Lloriquea el bellotari de vía estrecha, José Antonio Monago, que no es un corrupto, sino la víctima de un terrible complot para quitárselo de en medio. Riámonos de lo segundo, y concedámosle la razón en lo primero. No es un corrupto por un motivo ciertamente simple: no da la talla para serlo. Llega, y justito, a chisgarabís del mangoneo cutre, con el agravante de que cuando lo pillan, en lugar de reconocerlo gallardamente, se hace el ofendido y pretende tomarnos por idiotas. Más incluso que el puñado de euros que el lazarillo de Quintana de la Serena sisó a las arcas públicas, debería rebelarnos que piense que somos tan cortos de mente como para tragarnos que en poco más de un año, un senador por Badajoz viajó 16 veces a Tenerife en comisión de servicio oficial.

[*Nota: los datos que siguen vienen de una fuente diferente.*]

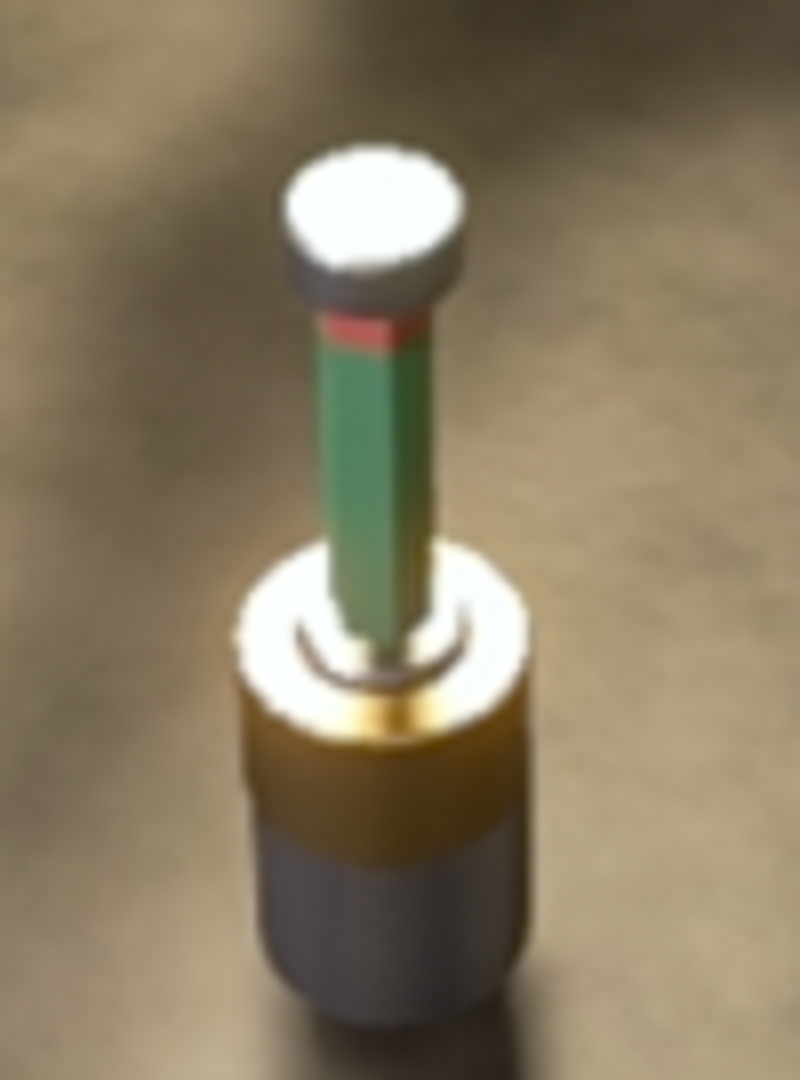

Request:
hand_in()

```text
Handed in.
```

No cuela, Monago. Absolutamente nada de oficial tiene ir a contentarse el mango a las que llaman, para disgusto de muchos de sus moradores, islas afortunadas. Qué poco cuesta, por cierto, imaginárselo embarcando con la bragueta alegre, rumbo al desfogue más bien patético de ciertos cuarentones que se enredan entre el corazón y la ingle.
Desconozco cuánto le queda a su carrera política. Debería ser nada, pero si es más que eso, ya jamás podré verlo como el dirigente de un partido o de una comunidad. Ni siquiera, como decía al principio, como un detestable pero hábil ladrón de guante blanco. Para mi será en adelante el paleto con ínfulas de Casanova que se financiaba sus excursiones lúbrico-sentimentales con cargo al presupuesto del Senado y —lo peor—, que una vez descubierto con el carrito del helado, no tuvo arrestos para reconocerlo.